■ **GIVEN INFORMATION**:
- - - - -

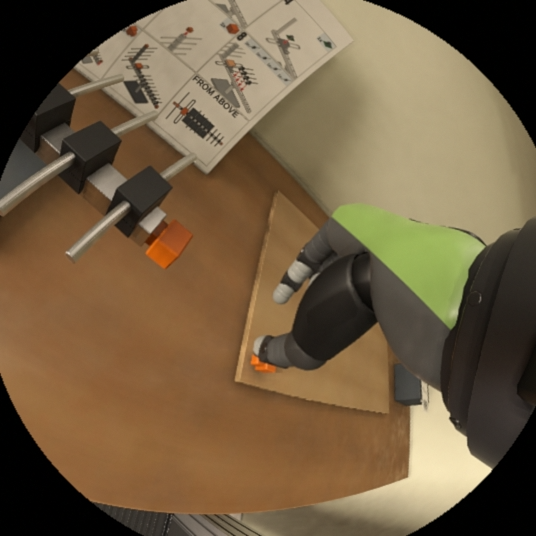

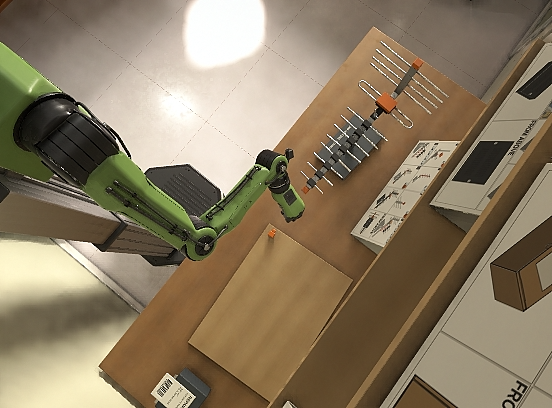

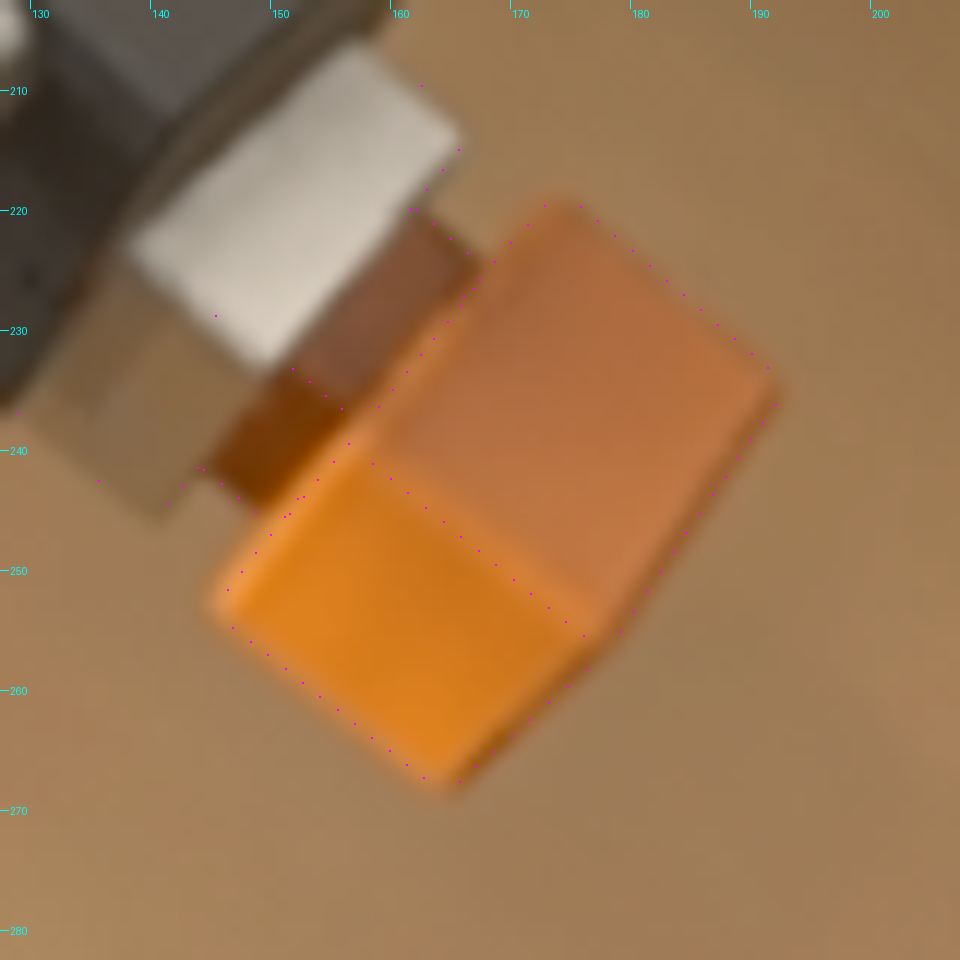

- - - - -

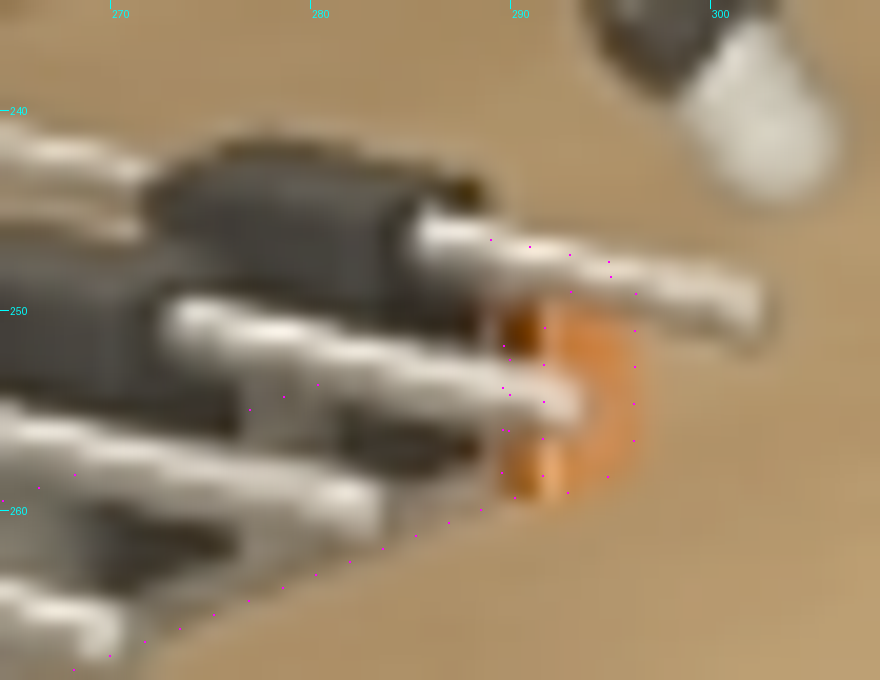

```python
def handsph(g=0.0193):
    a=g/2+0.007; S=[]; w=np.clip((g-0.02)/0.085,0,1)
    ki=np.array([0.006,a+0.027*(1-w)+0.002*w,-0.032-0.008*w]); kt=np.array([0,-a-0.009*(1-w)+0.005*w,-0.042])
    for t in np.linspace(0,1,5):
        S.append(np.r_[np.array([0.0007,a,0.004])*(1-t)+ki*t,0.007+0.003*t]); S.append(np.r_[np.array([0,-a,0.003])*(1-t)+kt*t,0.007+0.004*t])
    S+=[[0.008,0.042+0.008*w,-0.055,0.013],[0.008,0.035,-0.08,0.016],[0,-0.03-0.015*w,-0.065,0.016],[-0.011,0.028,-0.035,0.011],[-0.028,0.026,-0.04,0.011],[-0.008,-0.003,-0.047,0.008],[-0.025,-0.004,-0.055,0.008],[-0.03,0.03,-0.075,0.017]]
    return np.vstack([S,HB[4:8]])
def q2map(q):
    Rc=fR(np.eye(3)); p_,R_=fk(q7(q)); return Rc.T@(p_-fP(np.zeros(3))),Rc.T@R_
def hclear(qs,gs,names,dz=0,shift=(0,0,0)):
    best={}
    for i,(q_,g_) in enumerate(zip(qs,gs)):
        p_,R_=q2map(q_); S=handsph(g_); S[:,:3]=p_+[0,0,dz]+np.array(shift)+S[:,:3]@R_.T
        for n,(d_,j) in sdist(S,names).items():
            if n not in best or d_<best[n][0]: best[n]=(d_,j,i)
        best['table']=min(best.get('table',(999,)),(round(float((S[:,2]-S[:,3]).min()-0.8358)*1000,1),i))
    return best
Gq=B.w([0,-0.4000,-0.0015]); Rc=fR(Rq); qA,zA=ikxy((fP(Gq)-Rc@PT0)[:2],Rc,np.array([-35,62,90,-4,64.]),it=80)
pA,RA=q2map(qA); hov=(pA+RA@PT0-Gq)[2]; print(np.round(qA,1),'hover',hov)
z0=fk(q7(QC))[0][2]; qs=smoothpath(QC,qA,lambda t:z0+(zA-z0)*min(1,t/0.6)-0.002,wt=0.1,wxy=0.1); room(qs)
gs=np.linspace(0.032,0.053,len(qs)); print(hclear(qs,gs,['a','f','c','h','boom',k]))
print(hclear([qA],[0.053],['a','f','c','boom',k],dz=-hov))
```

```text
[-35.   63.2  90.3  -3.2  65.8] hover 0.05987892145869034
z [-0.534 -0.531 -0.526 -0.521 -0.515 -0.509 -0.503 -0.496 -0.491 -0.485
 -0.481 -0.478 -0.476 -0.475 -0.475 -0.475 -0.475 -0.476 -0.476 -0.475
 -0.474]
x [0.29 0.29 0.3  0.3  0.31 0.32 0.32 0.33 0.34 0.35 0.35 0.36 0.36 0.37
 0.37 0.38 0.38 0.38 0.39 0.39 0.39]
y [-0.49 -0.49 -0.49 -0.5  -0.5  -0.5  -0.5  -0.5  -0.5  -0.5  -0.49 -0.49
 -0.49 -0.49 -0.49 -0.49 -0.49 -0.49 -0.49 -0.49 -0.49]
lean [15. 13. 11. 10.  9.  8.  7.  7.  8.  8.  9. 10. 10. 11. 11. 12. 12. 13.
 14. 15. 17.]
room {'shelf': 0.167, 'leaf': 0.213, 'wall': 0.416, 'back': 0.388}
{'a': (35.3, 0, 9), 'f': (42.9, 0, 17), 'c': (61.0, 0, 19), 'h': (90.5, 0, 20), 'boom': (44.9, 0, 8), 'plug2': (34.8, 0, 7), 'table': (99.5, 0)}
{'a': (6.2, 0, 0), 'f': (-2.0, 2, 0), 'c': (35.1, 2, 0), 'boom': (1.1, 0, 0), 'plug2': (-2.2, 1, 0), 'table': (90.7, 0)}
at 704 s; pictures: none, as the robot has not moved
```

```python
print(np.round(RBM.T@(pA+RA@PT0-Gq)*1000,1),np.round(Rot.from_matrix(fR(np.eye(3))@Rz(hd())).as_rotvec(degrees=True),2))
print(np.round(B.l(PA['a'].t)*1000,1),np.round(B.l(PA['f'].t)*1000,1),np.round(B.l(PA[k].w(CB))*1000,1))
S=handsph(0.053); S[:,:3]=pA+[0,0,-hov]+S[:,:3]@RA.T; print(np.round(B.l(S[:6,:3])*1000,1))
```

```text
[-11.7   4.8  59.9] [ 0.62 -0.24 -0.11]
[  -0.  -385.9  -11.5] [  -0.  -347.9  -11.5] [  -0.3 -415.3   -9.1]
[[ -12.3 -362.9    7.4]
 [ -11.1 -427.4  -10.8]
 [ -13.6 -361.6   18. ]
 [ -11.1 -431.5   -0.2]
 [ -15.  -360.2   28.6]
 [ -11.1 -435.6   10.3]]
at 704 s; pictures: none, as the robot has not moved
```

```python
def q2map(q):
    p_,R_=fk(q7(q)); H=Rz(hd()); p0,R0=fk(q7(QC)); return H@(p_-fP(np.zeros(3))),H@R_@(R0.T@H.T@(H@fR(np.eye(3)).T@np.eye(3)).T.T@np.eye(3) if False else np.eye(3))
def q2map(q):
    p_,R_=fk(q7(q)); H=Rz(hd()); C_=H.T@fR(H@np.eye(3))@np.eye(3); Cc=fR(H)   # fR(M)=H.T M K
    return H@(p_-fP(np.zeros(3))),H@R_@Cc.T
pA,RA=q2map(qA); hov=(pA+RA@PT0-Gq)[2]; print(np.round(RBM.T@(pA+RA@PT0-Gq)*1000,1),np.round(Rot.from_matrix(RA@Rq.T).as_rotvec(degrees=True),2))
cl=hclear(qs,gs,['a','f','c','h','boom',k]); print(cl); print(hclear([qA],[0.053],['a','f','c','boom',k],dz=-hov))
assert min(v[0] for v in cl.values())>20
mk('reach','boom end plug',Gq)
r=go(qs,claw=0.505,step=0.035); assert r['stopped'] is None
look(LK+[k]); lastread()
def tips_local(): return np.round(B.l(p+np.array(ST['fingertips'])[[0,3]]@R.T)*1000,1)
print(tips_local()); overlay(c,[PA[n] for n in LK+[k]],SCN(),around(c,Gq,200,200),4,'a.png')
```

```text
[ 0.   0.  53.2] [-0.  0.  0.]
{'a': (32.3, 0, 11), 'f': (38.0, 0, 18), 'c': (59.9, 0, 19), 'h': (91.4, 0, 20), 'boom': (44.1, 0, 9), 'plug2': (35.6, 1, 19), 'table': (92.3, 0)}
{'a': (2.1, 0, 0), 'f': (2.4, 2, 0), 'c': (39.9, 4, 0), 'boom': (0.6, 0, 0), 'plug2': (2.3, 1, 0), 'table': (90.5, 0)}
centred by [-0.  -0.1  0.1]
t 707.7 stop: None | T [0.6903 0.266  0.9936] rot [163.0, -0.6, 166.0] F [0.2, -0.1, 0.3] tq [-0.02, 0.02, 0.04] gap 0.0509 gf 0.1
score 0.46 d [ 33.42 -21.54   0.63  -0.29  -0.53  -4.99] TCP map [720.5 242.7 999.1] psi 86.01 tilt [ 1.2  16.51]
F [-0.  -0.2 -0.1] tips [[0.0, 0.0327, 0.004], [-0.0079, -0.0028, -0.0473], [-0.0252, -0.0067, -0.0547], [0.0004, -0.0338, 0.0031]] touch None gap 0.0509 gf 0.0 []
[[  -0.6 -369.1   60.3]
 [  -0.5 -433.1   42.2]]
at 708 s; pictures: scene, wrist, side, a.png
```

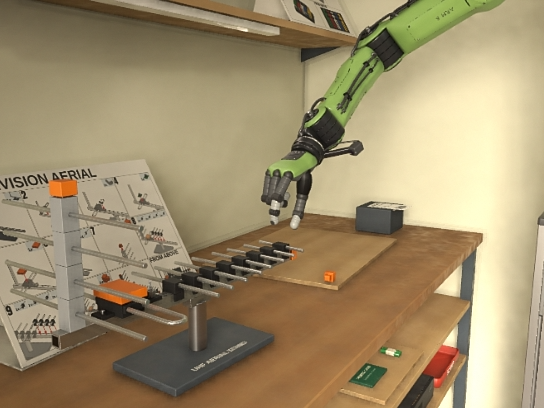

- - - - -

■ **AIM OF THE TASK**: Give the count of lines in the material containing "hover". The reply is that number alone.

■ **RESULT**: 2